Farmer Ames acted huffy because the cherries had all been gathered when he drove up to the kitchen door in the morning. So he merely delivered the crate containing the hens and young chicks, and having handed Rachel the basket of eggs for the setting hen, drove away again.
“Dear me! I wanted to ask him how big a pen to build for three pigs!” sighed Janet, when she heard he had gone.
“No ’count why he hes to tell yuh that! I rickon anyone like me, what’s borned and brought up on a farm in Norf Car’liny, kin help dat way, better’n an ole grumpy farmer in Noo York state,” announced Rachel.
“All right, Rach, I’ll be thankful of your advice,” replied Janet, gazing down at the squirming pigs.
So Natalie and Janet occupied themselves most industriously in the building of a pig-pen for the little porkers, and in mending the old hen-house and chicken run. A separate coop was found where the setting hen might brood quietly on the eggs, and the young chicks were given their freedom of the place, because Rachel said they would grow much faster if they could run about and scratch.
But this advice had dire results, as Natalie learned, too late.
By sundown the pigs were nicely housed, and the old hens and rooster found comfortable roosts in a remodelled hen-house. The young chicks clustered together in the chicken yard and were driven inside the house by the persuasive “s-sh’s” and waving hands of the concerned farmerettes.
These important matters disposed of for the day and Rachel not having announced supper, Natalie said: “Come with me to see my garden. I haven’t had a moment’s time to visit it lately.”
“I suppose the lettuce is large enough to pull, now,” laughed Janet teasingly.
“No, but I shouldn’t be surprised if the radishes that were transplanted from Ames’s garden were big enough to use.”
The two girls went arm-in-arm down the pathway and when they reached the old box hedge that divided the vegetable beds from the back lawns, they stood for a moment listening to the echo of merry laughter coming from the woodland down by the river.
Then Natalie came to the first garden bed.
“Oh, oh! Look,—Janet! What has happened to my beans?” cried she shrilly, as she stood gazing in horror at what she saw.
Janet gazed, too. The tiny green things that had looked so fresh and pert a few days before were out of the ground in many places, and the soil was unevenly scattered in small heaps. From this havoc, Natalie quickly looked over at the lettuce bed.
“Oh, oh! How dreadful! Look at that garden bed! Why, all the lettuce is cropped off close to the ground. What could have done it, Janet?” her eyes filled with tears and her voice threatened an imminent howl.
“Goodness me, Nat! I don’t know what has happened!” said Janet, deeply concerned for her friend.
The two then hastily visited the other beds, and found the radishes and potato plants undisturbed, but the corn was dug up in spots and the remaining blades half-eaten.
Without a thought for the tender green still remaining, Natalie suddenly collapsed upon the corn hills and gave vent to a heart-breaking cry. Once the flood-gates were down, she wept and wailed and would not be comforted.

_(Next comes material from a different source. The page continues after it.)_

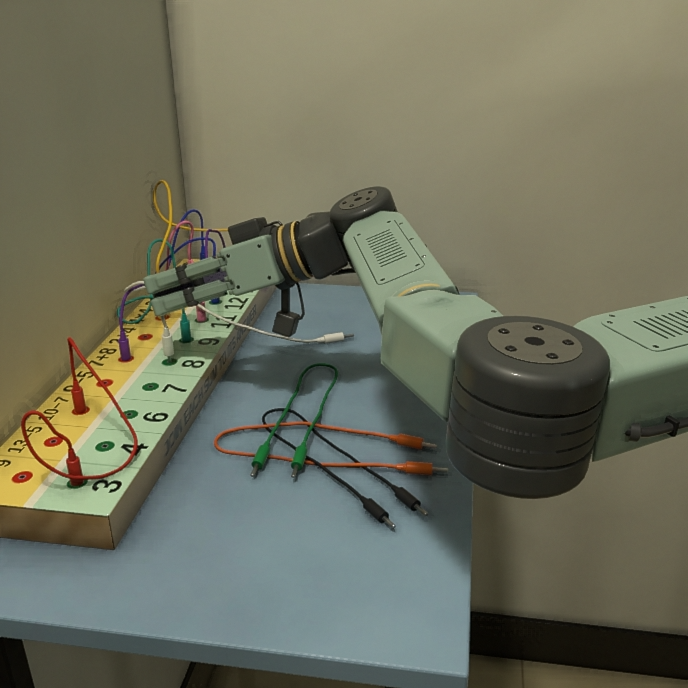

Finally Janet ran to the house and summoned relief.
Mrs. James and Rachel hurried after her to soothe the crying damsel in the corn field; but Rachel understood what had taken place in that garden, even as she raced past the half-destroyed vegetable beds.

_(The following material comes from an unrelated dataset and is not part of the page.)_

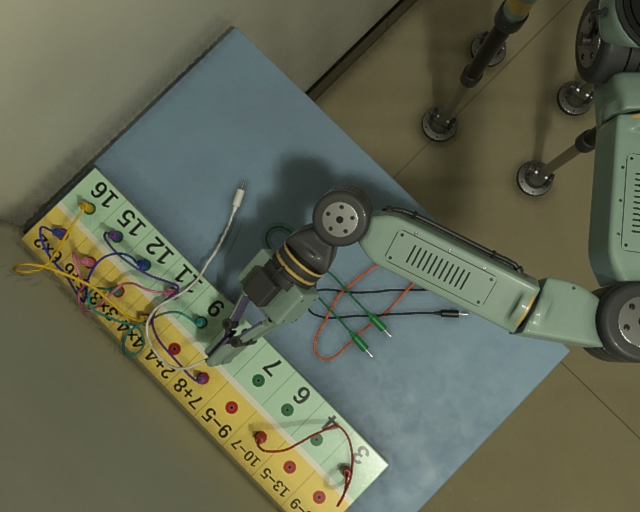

She knelt down beside Natalie and tried to pacify her by endearing terms, but the amateur farmer was too sorry for herself to pay any attention to Rachel. All she could gasp forth was: “If I ever find out who did this, I’ll kill them!”
Rachel sent Mrs. James a knowing look, and nodded toward the barnyard. Thus the lady gathered that the hens and chicks had feasted on the tender greens and had dug up the soft rich soil in seeking for earthworms when they had been turned loose that day.
Darkness slowly crept up from the river banks and the four finally turned to go in to supper. As they reached the box hedge, Rachel remembered the boiling potatoes that were almost cooked when she was summoned hastily by Janet.
“Oh, laws! I betcher they am all black as cinders by this time!” cried she, making a leap to escape over the hedge and reach the kitchen in a hurry.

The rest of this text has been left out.